Per una critica delle automobili

di Franco La Cecla

 

Ivan Illich individua senza mezze misure il carattere paradossale del mito per eccellenza della modernità, l’equazione più velocità = più libertà, e il suo corollario, auto individuale = via dalla pazza folla. Se c’è un simbolo che incarna per eccellenza la società neoliberale e che potrebbe essere uno stemma sulla bandiera di vecchi e nuovi governi è l’automobile come diritto di tutti. Il rombo del motore come inno all’individuo nasconde un sistema del trasporto che monopolizza ogni altro tipo di mobilità, e distrugge la capacità individuale di spostarsi con meno fatica e con meno spreco energetico. Illich mette il re a nudo: «Nei paesi dove non esiste un’industria del trasporto, la gente riesce a ottenere lo stesso risultato andando a piedi dovunque voglia, e il traffico assorbe dal 3 all’8 per cento del tempo sociale». La nostra società dedica invece un tempo enorme agli spostamenti, è vittima del funzionamento ingombrante e controproducente che ha come centro l’auto.

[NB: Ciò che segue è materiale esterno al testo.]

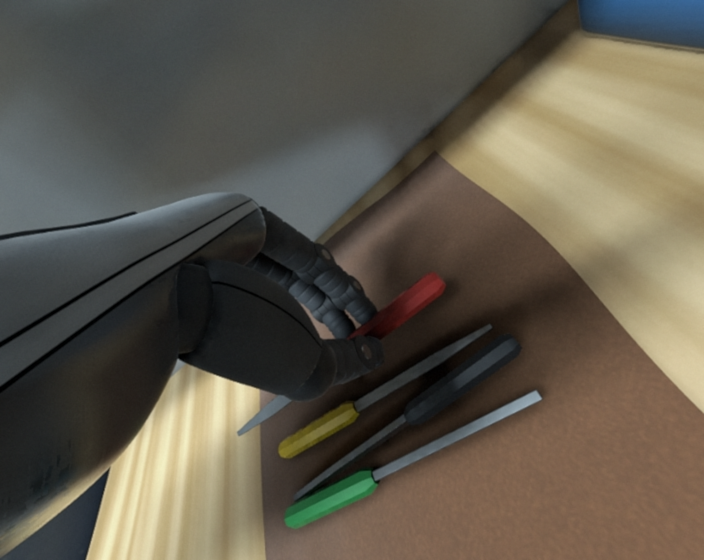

L’automobile è un ossimoro. La risposta individuale alla mobilità finisce per impedire all’individuo di spostarsi: il traffico e l’imbottigliamento non sono un effetto secondario del sistema, ne sono l’essenza. Già negli anni sessanta la cosa era talmente chiara da diventare il tema centrale dei film di Fellini – 8 e mezzo per esempio – e di Jean-Luc Godard. Julio Cortazár ne fa il centro della sua riflessione in un racconto paradossale: lo spostamento in auto nel fine settimana diventa un safari di stanziali sull’autopista.

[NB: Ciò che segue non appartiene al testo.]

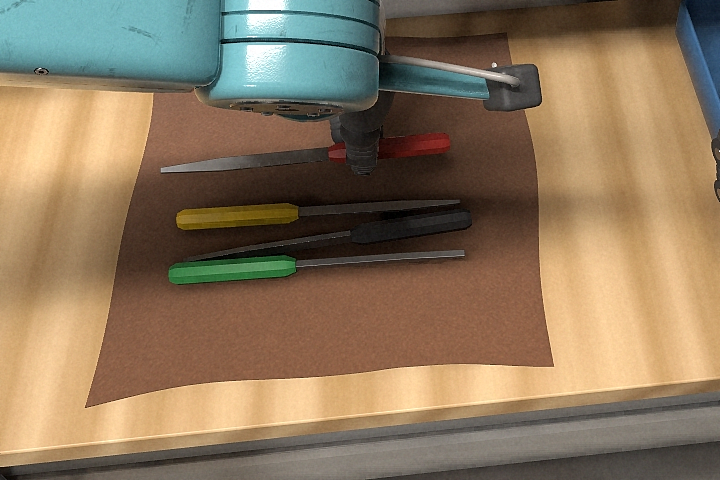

La gente finisce per passare in auto gran parte del tempo che pensava di risparmiare. In più paga un tributo di denaro e di energia smisurato rispetto ai vantaggi e ai chilometri percorsi. L’industria del trasporto è controproduttiva, più si espande e più costruisce la fine della mobilità.

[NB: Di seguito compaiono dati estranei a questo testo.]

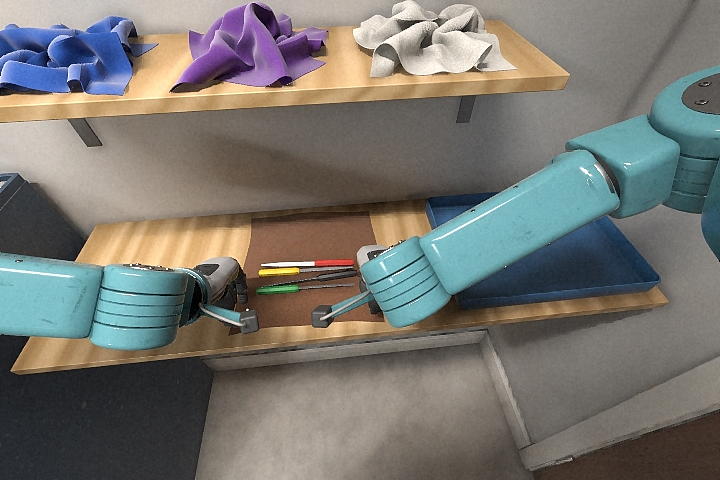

Al lettore di oggi dovrebbe apparire molto fastidioso, trentadue anni dopo la prima stesura di questo saggio, rendersi conto che le cose sono molto peggiorate: la nostra società è ancora vittima dell’automobile e l’automobile ormai è un soprammobile da città che ha perso qualunque carattere anche vago di utilità. Basta osservare gli spot ossessivi che invadono tutto il campo della pubblicità televisiva. L’auto è proposta non come mezzo per spostarsi, ma come opera d’arte, la gente si volta a guardarla come se fosse una bella donna, suscita stupore e soprattutto regala – almeno apparentemente – un vantaggio sul prossimo: l’invidia che suscita negli altri essere visti alla guida di un’auto siffatta. Oppure la promessa è ancora «via dalla pazza folla», con gigantesche Suv e 4×4 che conquistano i pochi boschi e le poche montagne rimaste. La cosa ancor più ferale è che la critica sociale all’automobile non esiste quasi più: sembra essersi rassegnata al dato di fatto – proprio oggi che siamo agli sgoccioli energetici e ambientali e che il disastro urbano è giunto al limite –, oppure provoca solo una leggera scalfitura a un sistema che ormai diamo quasi tutti per scontato e al quale siamo regolarmente costretti a metter pezze e tappare falle. E cosa dire della triste storia di un’associazione mondiale per l’ambiente che vende alla Fiat il diritto di chiamare «panda» proprio un’auto?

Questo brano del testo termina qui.